Thursday 28 July 2016

Collective stigmatizing does not belong in Western values

[My letter to the editor published in the newspaper Keskisuomalainen 26.7.2016. This is about a proposal by The Finns Party Youth, the youth organization of The Finns Party, which is currently taking part in the Finnish coalition government. The title was provided by the editors.]

The Finns Party Youth proposes the section about agitation against a group to be removed from the Finnish penal code (ps-nuoret.fi, 21.7.2016). This would render it lawful to collectively stigmatize a group based on ethnicity, religion, sexual orientation, or disability, as long as this does not involve direct incitement to violence. According to the organization, the penal code sections about agitation against a group and defamation of religion are detrimental to defending Western values, as well as hindering open discussion about criminal acts and human rights violations. 
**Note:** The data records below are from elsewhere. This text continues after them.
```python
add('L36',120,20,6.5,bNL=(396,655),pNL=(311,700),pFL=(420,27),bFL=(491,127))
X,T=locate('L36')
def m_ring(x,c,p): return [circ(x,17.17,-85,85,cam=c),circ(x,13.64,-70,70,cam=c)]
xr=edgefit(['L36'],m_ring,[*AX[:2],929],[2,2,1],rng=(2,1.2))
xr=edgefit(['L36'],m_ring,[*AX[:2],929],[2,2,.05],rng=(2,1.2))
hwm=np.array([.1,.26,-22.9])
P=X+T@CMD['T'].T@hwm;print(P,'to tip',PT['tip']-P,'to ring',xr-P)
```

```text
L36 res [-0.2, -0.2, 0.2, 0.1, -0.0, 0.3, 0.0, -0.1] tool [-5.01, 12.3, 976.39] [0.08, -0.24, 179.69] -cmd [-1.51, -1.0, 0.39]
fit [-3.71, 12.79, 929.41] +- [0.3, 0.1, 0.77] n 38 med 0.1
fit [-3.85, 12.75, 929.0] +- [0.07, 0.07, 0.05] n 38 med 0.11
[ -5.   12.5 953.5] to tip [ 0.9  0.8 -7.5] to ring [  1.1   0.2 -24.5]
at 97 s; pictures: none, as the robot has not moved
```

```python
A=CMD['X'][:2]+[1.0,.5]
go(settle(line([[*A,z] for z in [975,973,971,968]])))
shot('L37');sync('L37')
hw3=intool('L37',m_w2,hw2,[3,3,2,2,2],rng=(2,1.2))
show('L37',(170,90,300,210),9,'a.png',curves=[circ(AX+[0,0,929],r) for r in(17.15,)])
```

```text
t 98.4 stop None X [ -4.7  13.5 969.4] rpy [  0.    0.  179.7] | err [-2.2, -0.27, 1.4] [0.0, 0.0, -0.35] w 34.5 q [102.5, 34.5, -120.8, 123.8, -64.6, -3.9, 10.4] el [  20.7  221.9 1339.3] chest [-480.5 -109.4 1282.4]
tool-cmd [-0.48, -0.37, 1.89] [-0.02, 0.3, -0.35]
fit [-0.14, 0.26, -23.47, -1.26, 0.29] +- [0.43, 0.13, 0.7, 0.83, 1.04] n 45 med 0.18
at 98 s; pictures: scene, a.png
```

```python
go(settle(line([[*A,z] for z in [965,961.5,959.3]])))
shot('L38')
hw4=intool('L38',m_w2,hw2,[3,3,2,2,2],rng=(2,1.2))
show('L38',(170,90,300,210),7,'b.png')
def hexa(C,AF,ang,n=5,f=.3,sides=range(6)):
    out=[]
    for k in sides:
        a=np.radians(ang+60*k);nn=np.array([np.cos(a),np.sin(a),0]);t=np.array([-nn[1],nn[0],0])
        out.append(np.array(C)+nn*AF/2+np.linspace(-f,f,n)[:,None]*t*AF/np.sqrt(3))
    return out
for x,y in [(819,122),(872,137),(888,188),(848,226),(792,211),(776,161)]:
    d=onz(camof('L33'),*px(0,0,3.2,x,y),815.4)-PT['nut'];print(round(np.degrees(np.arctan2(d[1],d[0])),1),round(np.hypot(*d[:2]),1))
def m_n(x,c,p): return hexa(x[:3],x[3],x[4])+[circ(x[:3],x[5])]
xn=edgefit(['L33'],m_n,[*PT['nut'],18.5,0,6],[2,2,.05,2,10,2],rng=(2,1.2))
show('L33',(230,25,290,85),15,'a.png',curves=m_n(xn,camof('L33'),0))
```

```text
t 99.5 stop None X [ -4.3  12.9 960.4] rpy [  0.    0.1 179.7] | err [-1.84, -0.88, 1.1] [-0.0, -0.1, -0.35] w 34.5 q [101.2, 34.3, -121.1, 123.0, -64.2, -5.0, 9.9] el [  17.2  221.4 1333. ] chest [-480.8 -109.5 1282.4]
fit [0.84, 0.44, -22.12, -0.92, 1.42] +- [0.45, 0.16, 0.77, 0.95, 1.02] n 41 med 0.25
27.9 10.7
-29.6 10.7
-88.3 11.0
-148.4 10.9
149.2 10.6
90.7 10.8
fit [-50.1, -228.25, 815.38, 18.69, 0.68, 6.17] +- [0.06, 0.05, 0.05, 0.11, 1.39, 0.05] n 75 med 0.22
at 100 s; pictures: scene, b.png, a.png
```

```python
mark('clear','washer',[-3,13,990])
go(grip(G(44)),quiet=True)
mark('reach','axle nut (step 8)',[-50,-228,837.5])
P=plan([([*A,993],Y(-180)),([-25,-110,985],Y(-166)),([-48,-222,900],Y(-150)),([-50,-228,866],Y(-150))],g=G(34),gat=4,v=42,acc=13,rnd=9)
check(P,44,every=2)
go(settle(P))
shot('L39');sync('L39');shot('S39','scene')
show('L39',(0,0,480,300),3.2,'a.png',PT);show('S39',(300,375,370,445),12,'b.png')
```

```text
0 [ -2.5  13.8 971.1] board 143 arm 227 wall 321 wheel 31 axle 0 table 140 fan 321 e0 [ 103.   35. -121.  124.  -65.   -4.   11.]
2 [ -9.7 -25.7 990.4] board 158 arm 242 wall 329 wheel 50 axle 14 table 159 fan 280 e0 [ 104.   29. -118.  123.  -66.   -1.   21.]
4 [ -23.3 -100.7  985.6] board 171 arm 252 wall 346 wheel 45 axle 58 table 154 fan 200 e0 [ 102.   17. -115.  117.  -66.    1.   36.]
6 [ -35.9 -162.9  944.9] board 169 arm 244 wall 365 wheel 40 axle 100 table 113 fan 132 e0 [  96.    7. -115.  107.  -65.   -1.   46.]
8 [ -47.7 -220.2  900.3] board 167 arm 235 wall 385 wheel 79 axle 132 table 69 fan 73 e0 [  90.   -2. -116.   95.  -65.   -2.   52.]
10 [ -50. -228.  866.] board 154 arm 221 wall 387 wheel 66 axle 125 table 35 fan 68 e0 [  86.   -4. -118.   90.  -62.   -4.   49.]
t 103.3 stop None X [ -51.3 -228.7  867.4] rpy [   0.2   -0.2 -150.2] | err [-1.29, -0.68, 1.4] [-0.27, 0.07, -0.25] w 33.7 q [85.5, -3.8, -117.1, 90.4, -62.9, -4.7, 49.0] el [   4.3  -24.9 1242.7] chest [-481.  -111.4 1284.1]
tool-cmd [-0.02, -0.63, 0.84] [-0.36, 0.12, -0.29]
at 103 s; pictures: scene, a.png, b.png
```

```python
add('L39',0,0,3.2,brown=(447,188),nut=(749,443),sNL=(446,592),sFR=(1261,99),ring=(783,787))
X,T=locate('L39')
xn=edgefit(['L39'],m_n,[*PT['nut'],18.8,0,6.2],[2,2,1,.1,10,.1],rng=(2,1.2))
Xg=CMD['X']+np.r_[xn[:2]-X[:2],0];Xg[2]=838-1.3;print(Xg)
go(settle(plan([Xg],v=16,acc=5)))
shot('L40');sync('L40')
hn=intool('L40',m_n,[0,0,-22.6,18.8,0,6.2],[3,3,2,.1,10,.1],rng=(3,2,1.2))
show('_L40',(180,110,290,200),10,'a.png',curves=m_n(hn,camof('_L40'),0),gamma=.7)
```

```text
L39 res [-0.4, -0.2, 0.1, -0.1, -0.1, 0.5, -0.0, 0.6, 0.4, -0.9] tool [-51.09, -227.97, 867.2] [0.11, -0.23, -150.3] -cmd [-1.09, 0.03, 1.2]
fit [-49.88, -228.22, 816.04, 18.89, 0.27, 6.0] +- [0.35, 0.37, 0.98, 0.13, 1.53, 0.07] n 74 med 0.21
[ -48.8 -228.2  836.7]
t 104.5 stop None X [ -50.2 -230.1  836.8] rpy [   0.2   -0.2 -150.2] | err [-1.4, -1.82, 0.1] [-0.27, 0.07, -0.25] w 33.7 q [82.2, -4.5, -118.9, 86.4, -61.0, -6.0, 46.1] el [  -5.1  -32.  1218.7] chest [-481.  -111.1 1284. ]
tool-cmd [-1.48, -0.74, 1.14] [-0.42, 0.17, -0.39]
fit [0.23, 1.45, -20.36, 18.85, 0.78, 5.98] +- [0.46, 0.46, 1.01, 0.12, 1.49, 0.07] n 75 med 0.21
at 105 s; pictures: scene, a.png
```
It is rhetorically clever of The Finns Party Youth to appeal to Western values and human rights. However, anyone who holds that it is necessary to engage in agitation against a group or sect, as it is characterized in the penal code, to defend the aforementioned rights and values, needs to explain what his or her conception of Western values is like in the first place. At the very least, those values should include the principle of esteeming persons as individuals, based on their particular merits and deeds, and not as parts of their native cultural or ethnic groups.

Nothing prevents one from talking about tensions between Islamic and Western cultures or the threat of fundamentalist terrorism without expressing the critique in agitative terms. Reacting against an ominous phenomenon is not, and should not be, the same thing as reacting against an ethnic or religious group collectively associated with that phenomenon.

The media, politicians, and ordinary people always have a chance to defend Western values and oppose the threat of violent fanaticism without collectively judging groups as wholes. When masses of allies can be found behind the fences we construct for ourselves, why should we be blind to them? The yearly Arbaeen Procession of London Muslims in December 2015 abandoned its normal non-political nature and turned into a protest against ISIS and terrorism practiced in the name of Islam.  Occasions like this get limited media coverage, maybe because they do not fit into a simple narrative about the relationship between Europe and Islam. Anyone who is concerned about human rights violations, terrorism, or societal problems, can rest assured that the majority of European Muslims share the same concerns. 

Promoting our vital values through cooperation instead of confrontation should be a value in itself.  At least if one is genuinely in it for those values, and not merely categorically against certain groups of people in the name of homogeneous culture.